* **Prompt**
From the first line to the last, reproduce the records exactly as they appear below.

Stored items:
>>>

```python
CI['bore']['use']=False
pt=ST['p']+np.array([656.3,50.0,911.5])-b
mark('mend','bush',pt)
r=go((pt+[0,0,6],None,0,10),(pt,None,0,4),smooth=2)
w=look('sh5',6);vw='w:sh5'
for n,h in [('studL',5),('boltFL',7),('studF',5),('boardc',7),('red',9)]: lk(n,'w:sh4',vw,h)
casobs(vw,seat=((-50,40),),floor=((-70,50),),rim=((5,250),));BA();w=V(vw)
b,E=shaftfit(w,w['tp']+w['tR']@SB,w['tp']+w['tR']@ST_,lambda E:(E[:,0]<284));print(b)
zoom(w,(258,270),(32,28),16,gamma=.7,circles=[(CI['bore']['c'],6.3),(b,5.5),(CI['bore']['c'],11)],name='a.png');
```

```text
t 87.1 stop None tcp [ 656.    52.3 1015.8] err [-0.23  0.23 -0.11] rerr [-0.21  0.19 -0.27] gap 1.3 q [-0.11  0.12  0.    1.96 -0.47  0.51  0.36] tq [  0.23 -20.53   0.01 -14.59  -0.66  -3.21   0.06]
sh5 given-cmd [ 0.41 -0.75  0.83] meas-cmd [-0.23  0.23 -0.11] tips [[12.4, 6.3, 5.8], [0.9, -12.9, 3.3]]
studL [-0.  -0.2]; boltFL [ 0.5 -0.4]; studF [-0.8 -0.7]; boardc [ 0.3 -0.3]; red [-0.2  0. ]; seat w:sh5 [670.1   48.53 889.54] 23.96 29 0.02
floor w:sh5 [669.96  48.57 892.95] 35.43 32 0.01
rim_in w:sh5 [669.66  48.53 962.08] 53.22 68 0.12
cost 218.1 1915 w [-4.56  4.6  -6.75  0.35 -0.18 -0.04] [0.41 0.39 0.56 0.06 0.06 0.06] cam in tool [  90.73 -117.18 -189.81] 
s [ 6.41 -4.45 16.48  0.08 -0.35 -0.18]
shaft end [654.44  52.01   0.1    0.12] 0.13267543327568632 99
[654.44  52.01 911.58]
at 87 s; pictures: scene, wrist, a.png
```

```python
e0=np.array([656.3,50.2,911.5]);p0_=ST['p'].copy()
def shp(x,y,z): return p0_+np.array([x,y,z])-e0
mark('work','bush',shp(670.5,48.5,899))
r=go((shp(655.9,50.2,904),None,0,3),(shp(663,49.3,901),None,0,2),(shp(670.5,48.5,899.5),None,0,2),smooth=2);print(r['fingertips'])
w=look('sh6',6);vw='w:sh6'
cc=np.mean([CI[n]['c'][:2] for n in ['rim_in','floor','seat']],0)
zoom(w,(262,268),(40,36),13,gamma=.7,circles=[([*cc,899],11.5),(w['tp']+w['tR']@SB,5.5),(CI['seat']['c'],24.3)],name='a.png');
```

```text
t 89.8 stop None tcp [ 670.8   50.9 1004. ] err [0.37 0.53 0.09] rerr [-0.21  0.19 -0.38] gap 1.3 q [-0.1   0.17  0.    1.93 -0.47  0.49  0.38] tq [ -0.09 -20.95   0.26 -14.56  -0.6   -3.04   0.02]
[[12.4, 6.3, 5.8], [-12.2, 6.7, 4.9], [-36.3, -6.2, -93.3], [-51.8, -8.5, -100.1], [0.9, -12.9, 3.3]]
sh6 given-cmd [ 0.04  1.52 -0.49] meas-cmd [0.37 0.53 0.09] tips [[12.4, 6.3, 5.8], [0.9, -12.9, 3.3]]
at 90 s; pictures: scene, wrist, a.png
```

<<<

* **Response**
```python
CI['bore']['use']=False
pt=ST['p']+np.array([656.3,50.0,911.5])-b
mark('mend','bush',pt)
r=go((pt+[0,0,6],None,0,10),(pt,None,0,4),smooth=2)
w=look('sh5',6);vw='w:sh5'
for n,h in [('studL',5),('boltFL',7),('studF',5),('boardc',7),('red',9)]: lk(n,'w:sh4',vw,h)
casobs(vw,seat=((-50,40),),floor=((-70,50),),rim=((5,250),));BA();w=V(vw)
b,E=shaftfit(w,w['tp']+w['tR']@SB,w['tp']+w['tR']@ST_,lambda E:(E[:,0]<284));print(b)
zoom(w,(258,270),(32,28),16,gamma=.7,circles=[(CI['bore']['c'],6.3),(b,5.5),(CI['bore']['c'],11)],name='a.png');
```

```text
t 87.1 stop None tcp [ 656.    52.3 1015.8] err [-0.23  0.23 -0.11] rerr [-0.21  0.19 -0.27] gap 1.3 q [-0.11  0.12  0.    1.96 -0.47  0.51  0.36] tq [  0.23 -20.53   0.01 -14.59  -0.66  -3.21   0.06]
sh5 given-cmd [ 0.41 -0.75  0.83] meas-cmd [-0.23  0.23 -0.11] tips [[12.4, 6.3, 5.8], [0.9, -12.9, 3.3]]
studL [-0.  -0.2]; boltFL [ 0.5 -0.4]; studF [-0.8 -0.7]; boardc [ 0.3 -0.3]; red [-0.2  0. ]; seat w:sh5 [670.1   48.53 889.54] 23.96 29 0.02
floor w:sh5 [669.96  48.57 892.95] 35.43 32 0.01
rim_in w:sh5 [669.66  48.53 962.08] 53.22 68 0.12
cost 218.1 1915 w [-4.56  4.6  -6.75  0.35 -0.18 -0.04] [0.41 0.39 0.56 0.06 0.06 0.06] cam in tool [  90.73 -117.18 -189.81] 
s [ 6.41 -4.45 16.48  0.08 -0.35 -0.18]
shaft end [654.44  52.01   0.1    0.12] 0.13267543327568632 99
[654.44  52.01 911.58]
at 87 s; pictures: scene, wrist, a.png
```

```python
e0=np.array([656.3,50.2,911.5]);p0_=ST['p'].copy()
def shp(x,y,z): return p0_+np.array([x,y,z])-e0
mark('work','bush',shp(670.5,48.5,899))
r=go((shp(655.9,50.2,904),None,0,3),(shp(663,49.3,901),None,0,2),(shp(670.5,48.5,899.5),None,0,2),smooth=2);print(r['fingertips'])
w=look('sh6',6);vw='w:sh6'
cc=np.mean([CI[n]['c'][:2] for n in ['rim_in','floor','seat']],0)
zoom(w,(262,268),(40,36),13,gamma=.7,circles=[([*cc,899],11.5),(w['tp']+w['tR']@SB,5.5),(CI['seat']['c'],24.3)],name='a.png');
```

```text
t 89.8 stop None tcp [ 670.8   50.9 1004. ] err [0.37 0.53 0.09] rerr [-0.21  0.19 -0.38] gap 1.3 q [-0.1   0.17  0.    1.93 -0.47  0.49  0.38] tq [ -0.09 -20.95   0.26 -14.56  -0.6   -3.04   0.02]
[[12.4, 6.3, 5.8], [-12.2, 6.7, 4.9], [-36.3, -6.2, -93.3], [-51.8, -8.5, -100.1], [0.9, -12.9, 3.3]]
sh6 given-cmd [ 0.04  1.52 -0.49] meas-cmd [0.37 0.53 0.09] tips [[12.4, 6.3, 5.8], [0.9, -12.9, 3.3]]
at 90 s; pictures: scene, wrist, a.png
```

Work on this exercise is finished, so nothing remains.